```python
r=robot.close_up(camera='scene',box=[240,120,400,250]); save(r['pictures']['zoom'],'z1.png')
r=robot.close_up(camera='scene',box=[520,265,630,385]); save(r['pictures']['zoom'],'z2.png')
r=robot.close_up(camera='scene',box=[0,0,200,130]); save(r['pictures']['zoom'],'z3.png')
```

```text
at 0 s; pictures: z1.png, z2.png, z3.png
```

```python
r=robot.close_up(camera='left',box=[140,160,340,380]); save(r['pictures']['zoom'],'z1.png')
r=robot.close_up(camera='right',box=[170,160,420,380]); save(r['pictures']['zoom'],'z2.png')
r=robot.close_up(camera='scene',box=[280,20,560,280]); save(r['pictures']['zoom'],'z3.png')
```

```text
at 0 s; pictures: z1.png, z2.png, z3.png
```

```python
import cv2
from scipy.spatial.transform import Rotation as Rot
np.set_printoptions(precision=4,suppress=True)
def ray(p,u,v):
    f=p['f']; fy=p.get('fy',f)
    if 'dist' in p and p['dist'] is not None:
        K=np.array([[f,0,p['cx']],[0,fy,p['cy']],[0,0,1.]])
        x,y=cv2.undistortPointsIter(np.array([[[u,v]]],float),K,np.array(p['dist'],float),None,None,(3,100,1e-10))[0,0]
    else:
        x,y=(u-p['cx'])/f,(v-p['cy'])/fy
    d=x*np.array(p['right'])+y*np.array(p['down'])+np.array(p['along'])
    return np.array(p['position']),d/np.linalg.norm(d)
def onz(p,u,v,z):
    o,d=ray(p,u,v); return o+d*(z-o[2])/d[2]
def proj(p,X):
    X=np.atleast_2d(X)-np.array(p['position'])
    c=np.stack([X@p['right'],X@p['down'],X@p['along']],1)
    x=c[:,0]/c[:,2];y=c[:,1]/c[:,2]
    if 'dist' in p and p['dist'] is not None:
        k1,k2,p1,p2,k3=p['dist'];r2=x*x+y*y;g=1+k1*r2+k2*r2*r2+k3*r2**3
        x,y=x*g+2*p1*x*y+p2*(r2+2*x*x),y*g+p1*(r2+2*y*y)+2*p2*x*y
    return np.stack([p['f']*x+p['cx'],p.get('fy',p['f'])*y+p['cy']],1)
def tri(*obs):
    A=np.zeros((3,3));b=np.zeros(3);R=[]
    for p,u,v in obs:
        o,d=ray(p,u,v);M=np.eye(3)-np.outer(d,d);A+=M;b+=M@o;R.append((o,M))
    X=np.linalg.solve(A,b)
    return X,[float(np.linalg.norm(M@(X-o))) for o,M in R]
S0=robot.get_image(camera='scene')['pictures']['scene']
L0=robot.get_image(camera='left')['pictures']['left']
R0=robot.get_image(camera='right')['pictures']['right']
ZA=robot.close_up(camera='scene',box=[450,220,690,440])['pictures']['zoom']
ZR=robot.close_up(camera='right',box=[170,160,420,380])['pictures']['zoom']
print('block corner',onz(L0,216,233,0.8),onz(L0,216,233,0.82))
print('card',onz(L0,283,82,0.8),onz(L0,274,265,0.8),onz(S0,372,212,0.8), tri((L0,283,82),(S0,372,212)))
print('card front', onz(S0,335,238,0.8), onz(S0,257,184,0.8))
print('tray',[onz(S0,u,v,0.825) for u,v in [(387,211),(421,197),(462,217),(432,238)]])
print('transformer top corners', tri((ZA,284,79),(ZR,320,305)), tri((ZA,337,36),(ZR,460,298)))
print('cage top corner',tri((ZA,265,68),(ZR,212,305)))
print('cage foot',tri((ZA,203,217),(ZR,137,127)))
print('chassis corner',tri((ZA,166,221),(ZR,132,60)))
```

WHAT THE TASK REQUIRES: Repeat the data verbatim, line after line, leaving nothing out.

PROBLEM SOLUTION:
```python
r=robot.close_up(camera='scene',box=[240,120,400,250]); save(r['pictures']['zoom'],'z1.png')
r=robot.close_up(camera='scene',box=[520,265,630,385]); save(r['pictures']['zoom'],'z2.png')
r=robot.close_up(camera='scene',box=[0,0,200,130]); save(r['pictures']['zoom'],'z3.png')
```

```text
at 0 s; pictures: z1.png, z2.png, z3.png
```

```python
r=robot.close_up(camera='left',box=[140,160,340,380]); save(r['pictures']['zoom'],'z1.png')
r=robot.close_up(camera='right',box=[170,160,420,380]); save(r['pictures']['zoom'],'z2.png')
r=robot.close_up(camera='scene',box=[280,20,560,280]); save(r['pictures']['zoom'],'z3.png')
```

```text
at 0 s; pictures: z1.png, z2.png, z3.png
```

```python
import cv2
from scipy.spatial.transform import Rotation as Rot
np.set_printoptions(precision=4,suppress=True)
def ray(p,u,v):
    f=p['f']; fy=p.get('fy',f)
    if 'dist' in p and p['dist'] is not None:
        K=np.array([[f,0,p['cx']],[0,fy,p['cy']],[0,0,1.]])
        x,y=cv2.undistortPointsIter(np.array([[[u,v]]],float),K,np.array(p['dist'],float),None,None,(3,100,1e-10))[0,0]
    else:
        x,y=(u-p['cx'])/f,(v-p['cy'])/fy
    d=x*np.array(p['right'])+y*np.array(p['down'])+np.array(p['along'])
    return np.array(p['position']),d/np.linalg.norm(d)
def onz(p,u,v,z):
    o,d=ray(p,u,v); return o+d*(z-o[2])/d[2]
def proj(p,X):
    X=np.atleast_2d(X)-np.array(p['position'])
    c=np.stack([X@p['right'],X@p['down'],X@p['along']],1)
    x=c[:,0]/c[:,2];y=c[:,1]/c[:,2]
    if 'dist' in p and p['dist'] is not None:
        k1,k2,p1,p2,k3=p['dist'];r2=x*x+y*y;g=1+k1*r2+k2*r2*r2+k3*r2**3
        x,y=x*g+2*p1*x*y+p2*(r2+2*x*x),y*g+p1*(r2+2*y*y)+2*p2*x*y
    return np.stack([p['f']*x+p['cx'],p.get('fy',p['f'])*y+p['cy']],1)
def tri(*obs):
    A=np.zeros((3,3));b=np.zeros(3);R=[]
    for p,u,v in obs:
        o,d=ray(p,u,v);M=np.eye(3)-np.outer(d,d);A+=M;b+=M@o;R.append((o,M))
    X=np.linalg.solve(A,b)
    return X,[float(np.linalg.norm(M@(X-o))) for o,M in R]
S0=robot.get_image(camera='scene')['pictures']['scene']
L0=robot.get_image(camera='left')['pictures']['left']
R0=robot.get_image(camera='right')['pictures']['right']
ZA=robot.close_up(camera='scene',box=[450,220,690,440])['pictures']['zoom']
ZR=robot.close_up(camera='right',box=[170,160,420,380])['pictures']['zoom']
print('block corner',onz(L0,216,233,0.8),onz(L0,216,233,0.82))
print('card',onz(L0,283,82,0.8),onz(L0,274,265,0.8),onz(S0,372,212,0.8), tri((L0,283,82),(S0,372,212)))
print('card front', onz(S0,335,238,0.8), onz(S0,257,184,0.8))
print('tray',[onz(S0,u,v,0.825) for u,v in [(387,211),(421,197),(462,217),(432,238)]])
print('transformer top corners', tri((ZA,284,79),(ZR,320,305)), tri((ZA,337,36),(ZR,460,298)))
print('cage top corner',tri((ZA,265,68),(ZR,212,305)))
print('cage foot',tri((ZA,203,217),(ZR,137,127)))
print('chassis corner',tri((ZA,166,221),(ZR,132,60)))
```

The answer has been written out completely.